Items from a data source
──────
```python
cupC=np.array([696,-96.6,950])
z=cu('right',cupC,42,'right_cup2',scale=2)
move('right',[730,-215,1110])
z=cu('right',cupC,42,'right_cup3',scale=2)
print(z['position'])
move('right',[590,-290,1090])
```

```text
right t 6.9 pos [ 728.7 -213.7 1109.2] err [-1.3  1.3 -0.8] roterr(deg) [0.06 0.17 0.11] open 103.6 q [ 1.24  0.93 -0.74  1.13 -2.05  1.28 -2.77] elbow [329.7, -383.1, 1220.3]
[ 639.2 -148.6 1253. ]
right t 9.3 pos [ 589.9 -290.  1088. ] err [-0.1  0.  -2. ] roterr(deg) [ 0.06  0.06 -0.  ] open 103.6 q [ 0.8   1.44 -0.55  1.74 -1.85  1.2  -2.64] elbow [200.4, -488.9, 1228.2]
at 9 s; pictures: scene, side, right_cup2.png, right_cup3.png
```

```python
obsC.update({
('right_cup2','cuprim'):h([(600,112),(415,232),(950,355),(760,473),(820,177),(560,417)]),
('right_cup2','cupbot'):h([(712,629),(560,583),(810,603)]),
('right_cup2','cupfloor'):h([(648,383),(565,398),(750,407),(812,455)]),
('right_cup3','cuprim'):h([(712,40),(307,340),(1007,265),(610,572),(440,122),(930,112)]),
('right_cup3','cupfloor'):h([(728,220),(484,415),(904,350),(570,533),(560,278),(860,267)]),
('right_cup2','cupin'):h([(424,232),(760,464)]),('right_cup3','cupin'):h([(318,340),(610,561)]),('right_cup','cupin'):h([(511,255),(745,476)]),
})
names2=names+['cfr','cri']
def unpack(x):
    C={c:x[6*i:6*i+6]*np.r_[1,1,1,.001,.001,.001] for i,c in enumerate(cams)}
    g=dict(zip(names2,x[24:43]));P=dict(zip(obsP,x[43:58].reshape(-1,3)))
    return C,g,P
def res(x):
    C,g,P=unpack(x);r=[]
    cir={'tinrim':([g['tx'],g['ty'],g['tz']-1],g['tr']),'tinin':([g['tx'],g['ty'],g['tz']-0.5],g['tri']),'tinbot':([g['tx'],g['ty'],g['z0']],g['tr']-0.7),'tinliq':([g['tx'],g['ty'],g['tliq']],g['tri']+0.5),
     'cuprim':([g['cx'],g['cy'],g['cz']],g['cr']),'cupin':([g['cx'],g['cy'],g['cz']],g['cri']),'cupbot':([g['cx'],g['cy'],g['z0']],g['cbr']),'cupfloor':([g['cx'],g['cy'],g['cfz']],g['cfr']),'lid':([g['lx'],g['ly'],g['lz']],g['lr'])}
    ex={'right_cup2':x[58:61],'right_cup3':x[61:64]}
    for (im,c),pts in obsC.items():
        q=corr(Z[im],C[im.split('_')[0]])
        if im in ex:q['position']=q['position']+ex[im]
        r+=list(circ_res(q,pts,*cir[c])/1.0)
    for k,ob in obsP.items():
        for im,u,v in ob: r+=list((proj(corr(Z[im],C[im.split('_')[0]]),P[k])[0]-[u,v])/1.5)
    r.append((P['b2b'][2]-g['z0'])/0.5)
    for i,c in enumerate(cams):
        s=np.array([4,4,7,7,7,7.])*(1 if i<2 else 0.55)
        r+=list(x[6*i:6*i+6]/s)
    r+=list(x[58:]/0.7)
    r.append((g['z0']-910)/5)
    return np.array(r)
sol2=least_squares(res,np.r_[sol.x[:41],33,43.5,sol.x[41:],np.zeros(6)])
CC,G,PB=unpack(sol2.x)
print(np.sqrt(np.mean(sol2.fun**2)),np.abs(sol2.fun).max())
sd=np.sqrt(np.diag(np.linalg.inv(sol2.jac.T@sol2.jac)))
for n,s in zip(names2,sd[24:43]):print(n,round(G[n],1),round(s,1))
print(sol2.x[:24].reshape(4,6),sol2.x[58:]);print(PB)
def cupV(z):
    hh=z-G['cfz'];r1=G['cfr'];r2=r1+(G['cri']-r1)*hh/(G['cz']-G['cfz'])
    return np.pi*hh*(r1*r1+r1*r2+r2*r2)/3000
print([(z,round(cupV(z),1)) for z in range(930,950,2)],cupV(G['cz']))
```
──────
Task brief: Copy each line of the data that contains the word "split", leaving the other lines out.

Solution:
        q=corr(Z[im],C[im.split('_')[0]])
        for im,u,v in ob: r+=list((proj(corr(Z[im],C[im.split('_')[0]]),P[k])[0]-[u,v])/1.5)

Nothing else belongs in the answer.